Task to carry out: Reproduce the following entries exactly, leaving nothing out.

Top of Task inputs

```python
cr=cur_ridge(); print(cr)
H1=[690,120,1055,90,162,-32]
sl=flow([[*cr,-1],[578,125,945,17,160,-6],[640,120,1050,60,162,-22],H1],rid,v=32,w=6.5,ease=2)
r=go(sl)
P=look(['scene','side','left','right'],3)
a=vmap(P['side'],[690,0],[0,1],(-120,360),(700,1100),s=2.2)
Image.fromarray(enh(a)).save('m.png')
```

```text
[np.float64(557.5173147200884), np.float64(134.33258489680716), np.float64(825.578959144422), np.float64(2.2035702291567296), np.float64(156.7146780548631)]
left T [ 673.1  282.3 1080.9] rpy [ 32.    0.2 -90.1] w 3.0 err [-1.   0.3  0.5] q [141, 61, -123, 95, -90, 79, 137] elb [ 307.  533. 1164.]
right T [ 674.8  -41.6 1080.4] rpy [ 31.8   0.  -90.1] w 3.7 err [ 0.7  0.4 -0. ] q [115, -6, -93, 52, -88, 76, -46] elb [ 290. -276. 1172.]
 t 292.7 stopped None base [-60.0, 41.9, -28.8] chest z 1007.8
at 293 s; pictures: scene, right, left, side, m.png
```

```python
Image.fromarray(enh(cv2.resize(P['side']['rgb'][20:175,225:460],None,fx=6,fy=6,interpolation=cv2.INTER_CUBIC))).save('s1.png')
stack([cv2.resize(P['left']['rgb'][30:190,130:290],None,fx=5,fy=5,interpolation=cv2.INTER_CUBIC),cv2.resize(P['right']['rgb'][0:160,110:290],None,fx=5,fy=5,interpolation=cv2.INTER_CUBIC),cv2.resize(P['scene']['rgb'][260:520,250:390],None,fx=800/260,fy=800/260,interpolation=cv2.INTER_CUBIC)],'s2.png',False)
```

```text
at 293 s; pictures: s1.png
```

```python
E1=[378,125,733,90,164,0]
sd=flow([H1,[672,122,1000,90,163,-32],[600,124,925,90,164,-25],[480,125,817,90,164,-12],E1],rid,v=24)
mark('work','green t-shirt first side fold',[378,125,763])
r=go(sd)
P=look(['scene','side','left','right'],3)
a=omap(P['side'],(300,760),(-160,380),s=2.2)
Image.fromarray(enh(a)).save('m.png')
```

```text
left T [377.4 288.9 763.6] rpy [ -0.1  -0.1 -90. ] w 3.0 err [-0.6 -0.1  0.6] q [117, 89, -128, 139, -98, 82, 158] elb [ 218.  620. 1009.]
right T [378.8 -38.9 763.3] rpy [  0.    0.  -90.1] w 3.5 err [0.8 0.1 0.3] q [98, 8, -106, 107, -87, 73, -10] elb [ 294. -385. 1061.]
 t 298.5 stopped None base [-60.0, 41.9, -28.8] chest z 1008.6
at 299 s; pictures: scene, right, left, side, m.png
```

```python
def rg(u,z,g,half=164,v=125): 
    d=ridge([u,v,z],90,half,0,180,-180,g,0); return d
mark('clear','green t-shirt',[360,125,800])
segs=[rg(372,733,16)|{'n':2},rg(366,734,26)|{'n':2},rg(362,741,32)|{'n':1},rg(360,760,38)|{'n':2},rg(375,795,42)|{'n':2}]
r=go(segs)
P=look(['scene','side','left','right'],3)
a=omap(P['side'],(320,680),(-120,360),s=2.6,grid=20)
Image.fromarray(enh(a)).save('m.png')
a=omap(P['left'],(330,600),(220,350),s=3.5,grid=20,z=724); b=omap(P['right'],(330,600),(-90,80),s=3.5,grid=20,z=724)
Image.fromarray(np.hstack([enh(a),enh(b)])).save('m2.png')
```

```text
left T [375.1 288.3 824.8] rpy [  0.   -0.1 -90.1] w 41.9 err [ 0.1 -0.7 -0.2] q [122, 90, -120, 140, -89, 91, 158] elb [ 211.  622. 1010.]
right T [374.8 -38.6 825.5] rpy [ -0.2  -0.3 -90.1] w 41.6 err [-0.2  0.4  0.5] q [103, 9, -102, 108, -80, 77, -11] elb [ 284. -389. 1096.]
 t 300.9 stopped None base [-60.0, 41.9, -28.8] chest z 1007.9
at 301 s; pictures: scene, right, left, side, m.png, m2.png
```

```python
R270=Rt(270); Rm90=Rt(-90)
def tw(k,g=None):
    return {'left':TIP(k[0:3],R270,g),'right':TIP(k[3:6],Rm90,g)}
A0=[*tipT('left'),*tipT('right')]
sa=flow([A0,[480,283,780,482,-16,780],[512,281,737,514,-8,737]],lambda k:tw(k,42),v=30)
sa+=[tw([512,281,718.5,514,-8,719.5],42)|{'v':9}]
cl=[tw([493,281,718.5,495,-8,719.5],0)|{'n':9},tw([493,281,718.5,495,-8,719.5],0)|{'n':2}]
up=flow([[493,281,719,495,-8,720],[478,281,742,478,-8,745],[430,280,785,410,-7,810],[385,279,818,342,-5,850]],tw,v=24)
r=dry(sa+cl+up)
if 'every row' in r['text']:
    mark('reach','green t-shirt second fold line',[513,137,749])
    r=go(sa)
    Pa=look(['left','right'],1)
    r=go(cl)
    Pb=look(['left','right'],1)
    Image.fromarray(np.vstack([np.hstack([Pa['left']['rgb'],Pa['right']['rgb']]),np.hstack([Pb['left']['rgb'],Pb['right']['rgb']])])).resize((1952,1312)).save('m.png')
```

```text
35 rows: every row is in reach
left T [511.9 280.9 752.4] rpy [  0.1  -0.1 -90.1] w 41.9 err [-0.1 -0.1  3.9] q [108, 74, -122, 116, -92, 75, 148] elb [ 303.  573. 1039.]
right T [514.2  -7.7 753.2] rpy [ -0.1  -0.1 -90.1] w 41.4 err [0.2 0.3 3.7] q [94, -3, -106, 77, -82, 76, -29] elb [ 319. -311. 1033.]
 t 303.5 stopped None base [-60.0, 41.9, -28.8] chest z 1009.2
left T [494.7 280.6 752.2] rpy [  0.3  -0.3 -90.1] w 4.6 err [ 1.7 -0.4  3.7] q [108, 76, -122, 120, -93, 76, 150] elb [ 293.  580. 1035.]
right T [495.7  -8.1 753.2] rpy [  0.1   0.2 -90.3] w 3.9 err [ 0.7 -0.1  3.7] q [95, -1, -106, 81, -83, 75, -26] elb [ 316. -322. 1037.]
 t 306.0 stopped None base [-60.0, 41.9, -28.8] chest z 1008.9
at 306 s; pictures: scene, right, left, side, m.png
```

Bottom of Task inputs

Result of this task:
```python
cr=cur_ridge(); print(cr)
H1=[690,120,1055,90,162,-32]
sl=flow([[*cr,-1],[578,125,945,17,160,-6],[640,120,1050,60,162,-22],H1],rid,v=32,w=6.5,ease=2)
r=go(sl)
P=look(['scene','side','left','right'],3)
a=vmap(P['side'],[690,0],[0,1],(-120,360),(700,1100),s=2.2)
Image.fromarray(enh(a)).save('m.png')
```

```text
[np.float64(557.5173147200884), np.float64(134.33258489680716), np.float64(825.578959144422), np.float64(2.2035702291567296), np.float64(156.7146780548631)]
left T [ 673.1  282.3 1080.9] rpy [ 32.    0.2 -90.1] w 3.0 err [-1.   0.3  0.5] q [141, 61, -123, 95, -90, 79, 137] elb [ 307.  533. 1164.]
right T [ 674.8  -41.6 1080.4] rpy [ 31.8   0.  -90.1] w 3.7 err [ 0.7  0.4 -0. ] q [115, -6, -93, 52, -88, 76, -46] elb [ 290. -276. 1172.]
 t 292.7 stopped None base [-60.0, 41.9, -28.8] chest z 1007.8
at 293 s; pictures: scene, right, left, side, m.png
```

```python
Image.fromarray(enh(cv2.resize(P['side']['rgb'][20:175,225:460],None,fx=6,fy=6,interpolation=cv2.INTER_CUBIC))).save('s1.png')
stack([cv2.resize(P['left']['rgb'][30:190,130:290],None,fx=5,fy=5,interpolation=cv2.INTER_CUBIC),cv2.resize(P['right']['rgb'][0:160,110:290],None,fx=5,fy=5,interpolation=cv2.INTER_CUBIC),cv2.resize(P['scene']['rgb'][260:520,250:390],None,fx=800/260,fy=800/260,interpolation=cv2.INTER_CUBIC)],'s2.png',False)
```

```text
at 293 s; pictures: s1.png
```

```python
E1=[378,125,733,90,164,0]
sd=flow([H1,[672,122,1000,90,163,-32],[600,124,925,90,164,-25],[480,125,817,90,164,-12],E1],rid,v=24)
mark('work','green t-shirt first side fold',[378,125,763])
r=go(sd)
P=look(['scene','side','left','right'],3)
a=omap(P['side'],(300,760),(-160,380),s=2.2)
Image.fromarray(enh(a)).save('m.png')
```

```text
left T [377.4 288.9 763.6] rpy [ -0.1  -0.1 -90. ] w 3.0 err [-0.6 -0.1  0.6] q [117, 89, -128, 139, -98, 82, 158] elb [ 218.  620. 1009.]
right T [378.8 -38.9 763.3] rpy [  0.    0.  -90.1] w 3.5 err [0.8 0.1 0.3] q [98, 8, -106, 107, -87, 73, -10] elb [ 294. -385. 1061.]
 t 298.5 stopped None base [-60.0, 41.9, -28.8] chest z 1008.6
at 299 s; pictures: scene, right, left, side, m.png
```

```python
def rg(u,z,g,half=164,v=125): 
    d=ridge([u,v,z],90,half,0,180,-180,g,0); return d
mark('clear','green t-shirt',[360,125,800])
segs=[rg(372,733,16)|{'n':2},rg(366,734,26)|{'n':2},rg(362,741,32)|{'n':1},rg(360,760,38)|{'n':2},rg(375,795,42)|{'n':2}]
r=go(segs)
P=look(['scene','side','left','right'],3)
a=omap(P['side'],(320,680),(-120,360),s=2.6,grid=20)
Image.fromarray(enh(a)).save('m.png')
a=omap(P['left'],(330,600),(220,350),s=3.5,grid=20,z=724); b=omap(P['right'],(330,600),(-90,80),s=3.5,grid=20,z=724)
Image.fromarray(np.hstack([enh(a),enh(b)])).save('m2.png')
```

```text
left T [375.1 288.3 824.8] rpy [  0.   -0.1 -90.1] w 41.9 err [ 0.1 -0.7 -0.2] q [122, 90, -120, 140, -89, 91, 158] elb [ 211.  622. 1010.]
right T [374.8 -38.6 825.5] rpy [ -0.2  -0.3 -90.1] w 41.6 err [-0.2  0.4  0.5] q [103, 9, -102, 108, -80, 77, -11] elb [ 284. -389. 1096.]
 t 300.9 stopped None base [-60.0, 41.9, -28.8] chest z 1007.9
at 301 s; pictures: scene, right, left, side, m.png, m2.png
```

```python
R270=Rt(270); Rm90=Rt(-90)
def tw(k,g=None):
    return {'left':TIP(k[0:3],R270,g),'right':TIP(k[3:6],Rm90,g)}
A0=[*tipT('left'),*tipT('right')]
sa=flow([A0,[480,283,780,482,-16,780],[512,281,737,514,-8,737]],lambda k:tw(k,42),v=30)
sa+=[tw([512,281,718.5,514,-8,719.5],42)|{'v':9}]
cl=[tw([493,281,718.5,495,-8,719.5],0)|{'n':9},tw([493,281,718.5,495,-8,719.5],0)|{'n':2}]
up=flow([[493,281,719,495,-8,720],[478,281,742,478,-8,745],[430,280,785,410,-7,810],[385,279,818,342,-5,850]],tw,v=24)
r=dry(sa+cl+up)
if 'every row' in r['text']:
    mark('reach','green t-shirt second fold line',[513,137,749])
    r=go(sa)
    Pa=look(['left','right'],1)
    r=go(cl)
    Pb=look(['left','right'],1)
    Image.fromarray(np.vstack([np.hstack([Pa['left']['rgb'],Pa['right']['rgb']]),np.hstack([Pb['left']['rgb'],Pb['right']['rgb']])])).resize((1952,1312)).save('m.png')
```

```text
35 rows: every row is in reach
left T [511.9 280.9 752.4] rpy [  0.1  -0.1 -90.1] w 41.9 err [-0.1 -0.1  3.9] q [108, 74, -122, 116, -92, 75, 148] elb [ 303.  573. 1039.]
right T [514.2  -7.7 753.2] rpy [ -0.1  -0.1 -90.1] w 41.4 err [0.2 0.3 3.7] q [94, -3, -106, 77, -82, 76, -29] elb [ 319. -311. 1033.]
 t 303.5 stopped None base [-60.0, 41.9, -28.8] chest z 1009.2
left T [494.7 280.6 752.2] rpy [  0.3  -0.3 -90.1] w 4.6 err [ 1.7 -0.4  3.7] q [108, 76, -122, 120, -93, 76, 150] elb [ 293.  580. 1035.]
right T [495.7  -8.1 753.2] rpy [  0.1   0.2 -90.3] w 3.9 err [ 0.7 -0.1  3.7] q [95, -1, -106, 81, -83, 75, -26] elb [ 316. -322. 1037.]
 t 306.0 stopped None base [-60.0, 41.9, -28.8] chest z 1008.9
at 306 s; pictures: scene, right, left, side, m.png
```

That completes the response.